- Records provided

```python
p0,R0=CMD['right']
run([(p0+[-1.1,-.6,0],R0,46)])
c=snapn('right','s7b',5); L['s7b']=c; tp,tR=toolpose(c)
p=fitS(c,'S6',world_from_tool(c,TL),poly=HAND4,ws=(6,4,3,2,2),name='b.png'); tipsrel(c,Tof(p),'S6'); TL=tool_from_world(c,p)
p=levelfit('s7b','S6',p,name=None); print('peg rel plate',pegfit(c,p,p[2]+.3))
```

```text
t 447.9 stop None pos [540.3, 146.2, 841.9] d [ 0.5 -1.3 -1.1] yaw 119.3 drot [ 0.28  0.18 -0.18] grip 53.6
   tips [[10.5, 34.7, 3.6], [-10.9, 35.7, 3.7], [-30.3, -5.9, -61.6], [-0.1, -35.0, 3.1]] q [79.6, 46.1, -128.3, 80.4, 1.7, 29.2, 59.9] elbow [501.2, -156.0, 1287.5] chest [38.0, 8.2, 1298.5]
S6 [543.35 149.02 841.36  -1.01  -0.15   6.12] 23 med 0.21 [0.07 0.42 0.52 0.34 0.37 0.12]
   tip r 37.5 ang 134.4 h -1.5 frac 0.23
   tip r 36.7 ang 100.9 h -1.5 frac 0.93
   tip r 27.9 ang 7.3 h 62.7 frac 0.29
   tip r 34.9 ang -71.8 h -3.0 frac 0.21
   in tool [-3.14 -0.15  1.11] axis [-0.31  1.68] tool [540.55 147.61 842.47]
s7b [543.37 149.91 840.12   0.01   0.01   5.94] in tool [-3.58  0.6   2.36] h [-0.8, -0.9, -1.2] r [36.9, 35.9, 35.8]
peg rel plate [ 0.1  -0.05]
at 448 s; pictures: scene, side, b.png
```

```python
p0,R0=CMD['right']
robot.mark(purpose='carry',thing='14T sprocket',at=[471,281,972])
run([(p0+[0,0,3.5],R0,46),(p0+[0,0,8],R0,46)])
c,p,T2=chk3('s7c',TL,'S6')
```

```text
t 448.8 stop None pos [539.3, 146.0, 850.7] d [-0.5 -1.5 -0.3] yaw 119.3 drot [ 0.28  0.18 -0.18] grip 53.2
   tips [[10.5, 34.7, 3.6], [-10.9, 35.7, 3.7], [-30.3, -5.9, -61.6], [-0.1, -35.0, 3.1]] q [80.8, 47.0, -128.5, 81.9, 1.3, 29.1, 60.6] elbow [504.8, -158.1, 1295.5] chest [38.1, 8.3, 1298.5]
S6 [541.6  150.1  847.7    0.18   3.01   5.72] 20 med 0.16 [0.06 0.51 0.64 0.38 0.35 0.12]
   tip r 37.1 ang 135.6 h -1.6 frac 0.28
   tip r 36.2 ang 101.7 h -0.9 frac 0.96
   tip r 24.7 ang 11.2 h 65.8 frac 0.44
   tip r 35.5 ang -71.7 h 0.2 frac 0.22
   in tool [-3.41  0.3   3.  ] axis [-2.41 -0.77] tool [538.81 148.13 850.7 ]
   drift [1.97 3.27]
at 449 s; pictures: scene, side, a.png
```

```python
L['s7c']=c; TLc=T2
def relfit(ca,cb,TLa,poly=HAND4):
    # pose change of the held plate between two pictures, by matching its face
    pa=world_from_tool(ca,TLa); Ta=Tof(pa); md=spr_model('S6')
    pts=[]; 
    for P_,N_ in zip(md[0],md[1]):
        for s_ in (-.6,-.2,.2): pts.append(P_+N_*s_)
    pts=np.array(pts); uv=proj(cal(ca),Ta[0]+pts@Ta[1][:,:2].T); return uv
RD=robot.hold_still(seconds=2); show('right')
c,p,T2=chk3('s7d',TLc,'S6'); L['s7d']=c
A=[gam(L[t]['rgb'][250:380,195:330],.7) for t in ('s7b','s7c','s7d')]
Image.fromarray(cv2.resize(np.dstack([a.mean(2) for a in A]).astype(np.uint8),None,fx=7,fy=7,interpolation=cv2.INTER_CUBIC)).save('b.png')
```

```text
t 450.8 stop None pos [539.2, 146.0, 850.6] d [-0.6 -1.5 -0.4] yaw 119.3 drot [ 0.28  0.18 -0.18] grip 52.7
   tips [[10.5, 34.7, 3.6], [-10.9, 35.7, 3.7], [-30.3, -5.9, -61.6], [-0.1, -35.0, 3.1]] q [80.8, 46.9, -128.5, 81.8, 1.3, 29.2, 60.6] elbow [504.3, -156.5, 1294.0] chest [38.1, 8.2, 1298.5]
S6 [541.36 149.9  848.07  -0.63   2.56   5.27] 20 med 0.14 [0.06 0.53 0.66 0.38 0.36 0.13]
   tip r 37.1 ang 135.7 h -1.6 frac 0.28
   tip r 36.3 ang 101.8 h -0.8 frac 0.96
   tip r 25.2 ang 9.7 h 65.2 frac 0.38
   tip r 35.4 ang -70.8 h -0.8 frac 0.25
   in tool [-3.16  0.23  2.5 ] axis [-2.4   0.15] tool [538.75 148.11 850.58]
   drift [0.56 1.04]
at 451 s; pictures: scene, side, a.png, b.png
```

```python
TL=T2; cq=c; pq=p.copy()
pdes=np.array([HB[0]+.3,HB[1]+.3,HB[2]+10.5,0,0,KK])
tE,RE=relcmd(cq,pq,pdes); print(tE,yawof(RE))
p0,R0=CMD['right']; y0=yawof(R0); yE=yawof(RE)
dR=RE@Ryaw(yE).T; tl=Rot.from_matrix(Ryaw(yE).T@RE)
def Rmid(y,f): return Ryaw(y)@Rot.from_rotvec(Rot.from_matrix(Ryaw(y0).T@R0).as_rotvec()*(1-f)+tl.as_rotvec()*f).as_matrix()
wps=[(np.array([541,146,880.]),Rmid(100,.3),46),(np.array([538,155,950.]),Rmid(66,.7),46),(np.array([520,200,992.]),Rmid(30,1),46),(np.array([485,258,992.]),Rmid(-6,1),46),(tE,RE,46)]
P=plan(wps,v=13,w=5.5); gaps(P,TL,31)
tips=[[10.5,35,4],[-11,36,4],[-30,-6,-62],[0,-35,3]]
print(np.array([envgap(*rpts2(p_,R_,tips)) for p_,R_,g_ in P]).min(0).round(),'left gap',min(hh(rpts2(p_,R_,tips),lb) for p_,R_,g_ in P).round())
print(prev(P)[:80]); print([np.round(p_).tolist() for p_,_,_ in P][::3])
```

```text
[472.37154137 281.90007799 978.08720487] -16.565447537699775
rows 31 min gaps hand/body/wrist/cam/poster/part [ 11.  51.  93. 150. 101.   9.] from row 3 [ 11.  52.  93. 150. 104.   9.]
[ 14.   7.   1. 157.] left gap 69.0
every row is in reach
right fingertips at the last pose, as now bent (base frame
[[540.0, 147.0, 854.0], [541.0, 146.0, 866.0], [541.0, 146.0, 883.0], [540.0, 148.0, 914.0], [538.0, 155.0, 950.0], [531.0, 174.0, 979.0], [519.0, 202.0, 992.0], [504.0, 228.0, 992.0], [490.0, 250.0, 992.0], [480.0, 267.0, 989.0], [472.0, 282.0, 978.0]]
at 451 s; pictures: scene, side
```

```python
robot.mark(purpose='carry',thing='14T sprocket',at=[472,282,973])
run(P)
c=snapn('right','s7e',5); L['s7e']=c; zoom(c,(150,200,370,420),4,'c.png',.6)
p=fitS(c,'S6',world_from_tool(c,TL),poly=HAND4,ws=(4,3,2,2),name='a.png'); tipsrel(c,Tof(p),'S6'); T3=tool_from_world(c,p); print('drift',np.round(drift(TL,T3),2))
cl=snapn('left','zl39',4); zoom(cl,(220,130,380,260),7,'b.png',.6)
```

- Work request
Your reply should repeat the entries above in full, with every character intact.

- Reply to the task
```python
p0,R0=CMD['right']
run([(p0+[-1.1,-.6,0],R0,46)])
c=snapn('right','s7b',5); L['s7b']=c; tp,tR=toolpose(c)
p=fitS(c,'S6',world_from_tool(c,TL),poly=HAND4,ws=(6,4,3,2,2),name='b.png'); tipsrel(c,Tof(p),'S6'); TL=tool_from_world(c,p)
p=levelfit('s7b','S6',p,name=None); print('peg rel plate',pegfit(c,p,p[2]+.3))
```

```text
t 447.9 stop None pos [540.3, 146.2, 841.9] d [ 0.5 -1.3 -1.1] yaw 119.3 drot [ 0.28  0.18 -0.18] grip 53.6
   tips [[10.5, 34.7, 3.6], [-10.9, 35.7, 3.7], [-30.3, -5.9, -61.6], [-0.1, -35.0, 3.1]] q [79.6, 46.1, -128.3, 80.4, 1.7, 29.2, 59.9] elbow [501.2, -156.0, 1287.5] chest [38.0, 8.2, 1298.5]
S6 [543.35 149.02 841.36  -1.01  -0.15   6.12] 23 med 0.21 [0.07 0.42 0.52 0.34 0.37 0.12]
   tip r 37.5 ang 134.4 h -1.5 frac 0.23
   tip r 36.7 ang 100.9 h -1.5 frac 0.93
   tip r 27.9 ang 7.3 h 62.7 frac 0.29
   tip r 34.9 ang -71.8 h -3.0 frac 0.21
   in tool [-3.14 -0.15  1.11] axis [-0.31  1.68] tool [540.55 147.61 842.47]
s7b [543.37 149.91 840.12   0.01   0.01   5.94] in tool [-3.58  0.6   2.36] h [-0.8, -0.9, -1.2] r [36.9, 35.9, 35.8]
peg rel plate [ 0.1  -0.05]
at 448 s; pictures: scene, side, b.png
```

```python
p0,R0=CMD['right']
robot.mark(purpose='carry',thing='14T sprocket',at=[471,281,972])
run([(p0+[0,0,3.5],R0,46),(p0+[0,0,8],R0,46)])
c,p,T2=chk3('s7c',TL,'S6')
```

```text
t 448.8 stop None pos [539.3, 146.0, 850.7] d [-0.5 -1.5 -0.3] yaw 119.3 drot [ 0.28  0.18 -0.18] grip 53.2
   tips [[10.5, 34.7, 3.6], [-10.9, 35.7, 3.7], [-30.3, -5.9, -61.6], [-0.1, -35.0, 3.1]] q [80.8, 47.0, -128.5, 81.9, 1.3, 29.1, 60.6] elbow [504.8, -158.1, 1295.5] chest [38.1, 8.3, 1298.5]
S6 [541.6  150.1  847.7    0.18   3.01   5.72] 20 med 0.16 [0.06 0.51 0.64 0.38 0.35 0.12]
   tip r 37.1 ang 135.6 h -1.6 frac 0.28
   tip r 36.2 ang 101.7 h -0.9 frac 0.96
   tip r 24.7 ang 11.2 h 65.8 frac 0.44
   tip r 35.5 ang -71.7 h 0.2 frac 0.22
   in tool [-3.41  0.3   3.  ] axis [-2.41 -0.77] tool [538.81 148.13 850.7 ]
   drift [1.97 3.27]
at 449 s; pictures: scene, side, a.png
```

```python
L['s7c']=c; TLc=T2
def relfit(ca,cb,TLa,poly=HAND4):
    # pose change of the held plate between two pictures, by matching its face
    pa=world_from_tool(ca,TLa); Ta=Tof(pa); md=spr_model('S6')
    pts=[]; 
    for P_,N_ in zip(md[0],md[1]):
        for s_ in (-.6,-.2,.2): pts.append(P_+N_*s_)
    pts=np.array(pts); uv=proj(cal(ca),Ta[0]+pts@Ta[1][:,:2].T); return uv
RD=robot.hold_still(seconds=2); show('right')
c,p,T2=chk3('s7d',TLc,'S6'); L['s7d']=c
A=[gam(L[t]['rgb'][250:380,195:330],.7) for t in ('s7b','s7c','s7d')]
Image.fromarray(cv2.resize(np.dstack([a.mean(2) for a in A]).astype(np.uint8),None,fx=7,fy=7,interpolation=cv2.INTER_CUBIC)).save('b.png')
```

```text
t 450.8 stop None pos [539.2, 146.0, 850.6] d [-0.6 -1.5 -0.4] yaw 119.3 drot [ 0.28  0.18 -0.18] grip 52.7
   tips [[10.5, 34.7, 3.6], [-10.9, 35.7, 3.7], [-30.3, -5.9, -61.6], [-0.1, -35.0, 3.1]] q [80.8, 46.9, -128.5, 81.8, 1.3, 29.2, 60.6] elbow [504.3, -156.5, 1294.0] chest [38.1, 8.2, 1298.5]
S6 [541.36 149.9  848.07  -0.63   2.56   5.27] 20 med 0.14 [0.06 0.53 0.66 0.38 0.36 0.13]
   tip r 37.1 ang 135.7 h -1.6 frac 0.28
   tip r 36.3 ang 101.8 h -0.8 frac 0.96
   tip r 25.2 ang 9.7 h 65.2 frac 0.38
   tip r 35.4 ang -70.8 h -0.8 frac 0.25
   in tool [-3.16  0.23  2.5 ] axis [-2.4   0.15] tool [538.75 148.11 850.58]
   drift [0.56 1.04]
at 451 s; pictures: scene, side, a.png, b.png
```

```python
TL=T2; cq=c; pq=p.copy()
pdes=np.array([HB[0]+.3,HB[1]+.3,HB[2]+10.5,0,0,KK])
tE,RE=relcmd(cq,pq,pdes); print(tE,yawof(RE))
p0,R0=CMD['right']; y0=yawof(R0); yE=yawof(RE)
dR=RE@Ryaw(yE).T; tl=Rot.from_matrix(Ryaw(yE).T@RE)
def Rmid(y,f): return Ryaw(y)@Rot.from_rotvec(Rot.from_matrix(Ryaw(y0).T@R0).as_rotvec()*(1-f)+tl.as_rotvec()*f).as_matrix()
wps=[(np.array([541,146,880.]),Rmid(100,.3),46),(np.array([538,155,950.]),Rmid(66,.7),46),(np.array([520,200,992.]),Rmid(30,1),46),(np.array([485,258,992.]),Rmid(-6,1),46),(tE,RE,46)]
P=plan(wps,v=13,w=5.5); gaps(P,TL,31)
tips=[[10.5,35,4],[-11,36,4],[-30,-6,-62],[0,-35,3]]
print(np.array([envgap(*rpts2(p_,R_,tips)) for p_,R_,g_ in P]).min(0).round(),'left gap',min(hh(rpts2(p_,R_,tips),lb) for p_,R_,g_ in P).round())
print(prev(P)[:80]); print([np.round(p_).tolist() for p_,_,_ in P][::3])
```

```text
[472.37154137 281.90007799 978.08720487] -16.565447537699775
rows 31 min gaps hand/body/wrist/cam/poster/part [ 11.  51.  93. 150. 101.   9.] from row 3 [ 11.  52.  93. 150. 104.   9.]
[ 14.   7.   1. 157.] left gap 69.0
every row is in reach
right fingertips at the last pose, as now bent (base frame
[[540.0, 147.0, 854.0], [541.0, 146.0, 866.0], [541.0, 146.0, 883.0], [540.0, 148.0, 914.0], [538.0, 155.0, 950.0], [531.0, 174.0, 979.0], [519.0, 202.0, 992.0], [504.0, 228.0, 992.0], [490.0, 250.0, 992.0], [480.0, 267.0, 989.0], [472.0, 282.0, 978.0]]
at 451 s; pictures: scene, side
```

```python
robot.mark(purpose='carry',thing='14T sprocket',at=[472,282,973])
run(P)
c=snapn('right','s7e',5); L['s7e']=c; zoom(c,(150,200,370,420),4,'c.png',.6)
p=fitS(c,'S6',world_from_tool(c,TL),poly=HAND4,ws=(4,3,2,2),name='a.png'); tipsrel(c,Tof(p),'S6'); T3=tool_from_world(c,p); print('drift',np.round(drift(TL,T3),2))
cl=snapn('left','zl39',4); zoom(cl,(220,130,380,260),7,'b.png',.6)
```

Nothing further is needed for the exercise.